Dec. 13th, 2004

alexsarll: (bernard)
One promoter's December listings arrived on Thursday, far too late. I replied saying that January would be more use. His reply began "Viola!"
Don't worry, this post will get more interesting. In fact, I think this weekend will need two because I know I can't expect the MTV generation to read anything too epic.

Alan Moore knows the score )

Afterwards we tested the theory that late licenses lead to a gentler pace of drinking. Clearly it's rubbish; we just boozed until 11, relocated to the late bar and boozed in the same manner until 1. But don't tell David Blunkett, OK?
A new conflict resolution technique was also discovered: just as a disagreement is getting too heated to be fun, a third party says "Peter Milligan, though..." and all swords will be beaten into ploughshares as his genius is universally acclaimed. I for one would be happy to see this used in the world's trouble spots, but once it has produced world peace I think a Nobel for the V would be only fair.

Probably wouldn't have bothered with the work Saturnalia party except that it was being held in Stephen Tennant's old house. No one else seemed aware of this, so I've no idea what their excuses were. Pleasant enough, but I was glad that I had prior gay goth commitments in the shape of B Movie. Excellent as ever, though I didn't quite make it to the end this time. But crucially, nor did I make it to Stanmore.
alexsarll: (bernard)
Saturday was the Monopoly pub crawl. Last year was frantic; this year was postively Stalinist. Having found the hardc0re as they leave the Sherlock Holmes, I make two pubs with them before realising that their pace is no fun. Having recently received the new edition of Britain's second best magazine, The Idler, I realise it is my sacred duty to hang with the breakaway faction of lazy people who wish to savour their boozes. Over the course of the day I will make only six pubs from the list, but je ne regrette rien.
Well, except maybe that picture with the hat.
And the comment "I hate you and everything you stand for, [livejournal.com profile] wardytron", which I have to retract when I remember I like Shiraz.
And the statement that I would rather put my c0ck in a grinderthan ever visit All-Bar-One-with-delusions-of-grandeur Henry's again, which was a slight exaggeration.
And the loud explanation of how there's not as much bvggery as you might expect in the world of male homosexuality.

Wake up the next day feeling like Death's decrepit relative - sleeping on floors is never a good idea. On the way home I am convinced I can hear a man trapped in a roadside grit bin. I meet [livejournal.com profile] suicideally at Finny P station, but the reassurance obtained from the sight of a friendly face is soon eclipsed by a procession of teeny tiny skaters and I flee.

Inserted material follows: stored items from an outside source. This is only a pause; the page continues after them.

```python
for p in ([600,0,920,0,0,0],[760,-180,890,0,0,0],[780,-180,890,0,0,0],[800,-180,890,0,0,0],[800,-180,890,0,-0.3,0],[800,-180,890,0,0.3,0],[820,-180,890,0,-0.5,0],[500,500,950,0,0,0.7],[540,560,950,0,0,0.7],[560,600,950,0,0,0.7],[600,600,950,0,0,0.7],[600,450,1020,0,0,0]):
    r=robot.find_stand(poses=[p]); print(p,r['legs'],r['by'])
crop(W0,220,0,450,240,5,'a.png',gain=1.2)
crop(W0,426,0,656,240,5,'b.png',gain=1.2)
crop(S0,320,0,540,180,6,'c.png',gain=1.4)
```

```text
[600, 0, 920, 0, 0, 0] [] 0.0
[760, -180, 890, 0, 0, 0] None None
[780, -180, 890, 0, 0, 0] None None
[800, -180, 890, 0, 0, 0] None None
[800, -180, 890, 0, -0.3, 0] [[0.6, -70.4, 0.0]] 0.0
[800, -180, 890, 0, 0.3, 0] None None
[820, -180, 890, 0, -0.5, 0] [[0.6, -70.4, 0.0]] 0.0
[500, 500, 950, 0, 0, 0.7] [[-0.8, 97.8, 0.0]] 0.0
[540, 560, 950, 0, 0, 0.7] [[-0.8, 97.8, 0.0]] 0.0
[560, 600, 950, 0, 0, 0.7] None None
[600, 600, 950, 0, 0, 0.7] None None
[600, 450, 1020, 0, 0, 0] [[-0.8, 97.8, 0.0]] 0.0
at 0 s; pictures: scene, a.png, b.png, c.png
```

After some sleep I catch the most horrific episode of Peep Show thus far and then a programme about sea lions and walruses which is very nearly as disturbing. Compared to this, the Jacobean ultraviolence of The Revenger's Tragedy is almost soothing, though for some reason Alex Cox chooses to set his version in a post-apocalyptic* Liverpool. The casting leads to some strange associations; the new Doctor versus Prime from Scream of the Shalka again. Clint from The Smoking Room is a little hard to take seriously as the malcontent b@st@rd Spurio. There's an unrepentant r@pist who was last seen in Press Gang. And Dominic from State of Play is even camper as Ambitioso than he was there.
The main players all convince, though. Christopher Eccleston has always had a nice line in derangement and hair-trigger violence, Eddie Izzard is a perfect Lussurioso and Sophie Dahl is luminously beautiful enough that the part of Castiza finally makes some sense.